After finding that each of the four traditional fair use factors weighed against a finding of fair use, the court then addressed the creative and unusual “non-statutory factors” that Tenenbaum advanced.   These included that: (1) the copyright owners assumed the risk of infringement by releasing their works in an environment where file sharing was rampant; (2) the copyright owners aggressively marketed their works while failing to protect them in any meaningful way, essentially creating an attractive nuisance; (3) Tenenbaum was forced to engage in file sharing because only entire albums, not individual songs, were available for legal purchase; (4) it is unfair for parents and universities to bear the costs of policing the file-sharing activity of children and students; and (5) the “injustice of the action” weighed in favor of fair use. 

The court properly rejected each of these arguments, though it viewed some of them with a degree of approval.  For instance, because the Supreme Court has suggested that the unavailability of a work for purchase through normal channels is a proper fair use consideration, the court felt that Tenenbaum was “on firmer ground” in arguing that his conduct was excused because he could only legally buy entire CDs rather than individual songs.  Nonetheless, by August 2004, when Tenenbaum’s file sharing was detected by the plaintiffs, “a commercial market for digital music had fully materialized,” making the “unavailability of paid digital music [] simply not relevant.” 

The opinion concluded by reiterating that the court was “very, very concerned that there is a deep potential for injustice in the Copyright Act as it is currently written.  It urges – no implores – Congress to amend the statute to reflect the realities of file sharing.”

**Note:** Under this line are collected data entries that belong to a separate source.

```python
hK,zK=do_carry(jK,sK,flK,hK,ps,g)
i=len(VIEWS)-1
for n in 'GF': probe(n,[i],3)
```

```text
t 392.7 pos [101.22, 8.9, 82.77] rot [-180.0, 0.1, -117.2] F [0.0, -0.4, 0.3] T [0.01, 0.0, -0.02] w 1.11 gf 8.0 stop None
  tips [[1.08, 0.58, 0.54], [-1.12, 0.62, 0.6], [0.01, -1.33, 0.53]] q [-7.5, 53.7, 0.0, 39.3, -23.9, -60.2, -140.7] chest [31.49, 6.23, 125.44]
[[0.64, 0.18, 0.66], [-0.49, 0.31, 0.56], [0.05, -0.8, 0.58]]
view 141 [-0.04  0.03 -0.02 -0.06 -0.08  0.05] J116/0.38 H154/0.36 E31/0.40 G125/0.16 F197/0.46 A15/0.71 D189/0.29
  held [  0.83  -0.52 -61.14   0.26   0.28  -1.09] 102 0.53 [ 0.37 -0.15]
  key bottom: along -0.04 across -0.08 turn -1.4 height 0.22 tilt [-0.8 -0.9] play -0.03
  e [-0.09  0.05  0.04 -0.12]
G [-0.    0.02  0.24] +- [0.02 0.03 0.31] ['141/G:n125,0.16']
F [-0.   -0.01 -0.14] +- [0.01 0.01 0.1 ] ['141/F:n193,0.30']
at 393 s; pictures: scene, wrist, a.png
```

This opinion – and the verdict that followed it – should strike fear into the hearts of file sharers everywhere.  It is the second staggering jury verdict against an individual file sharer, following the nearly $2 million verdict in Capitol Records v. Thomas-Rasset.  Nonetheless, at least one piece of anecdotal evidence suggests that file sharers are not so easily deterred: overheard in the ticket line at a movie theatre over the holidays, one youth commenting to another, “We can just download it illegally online!”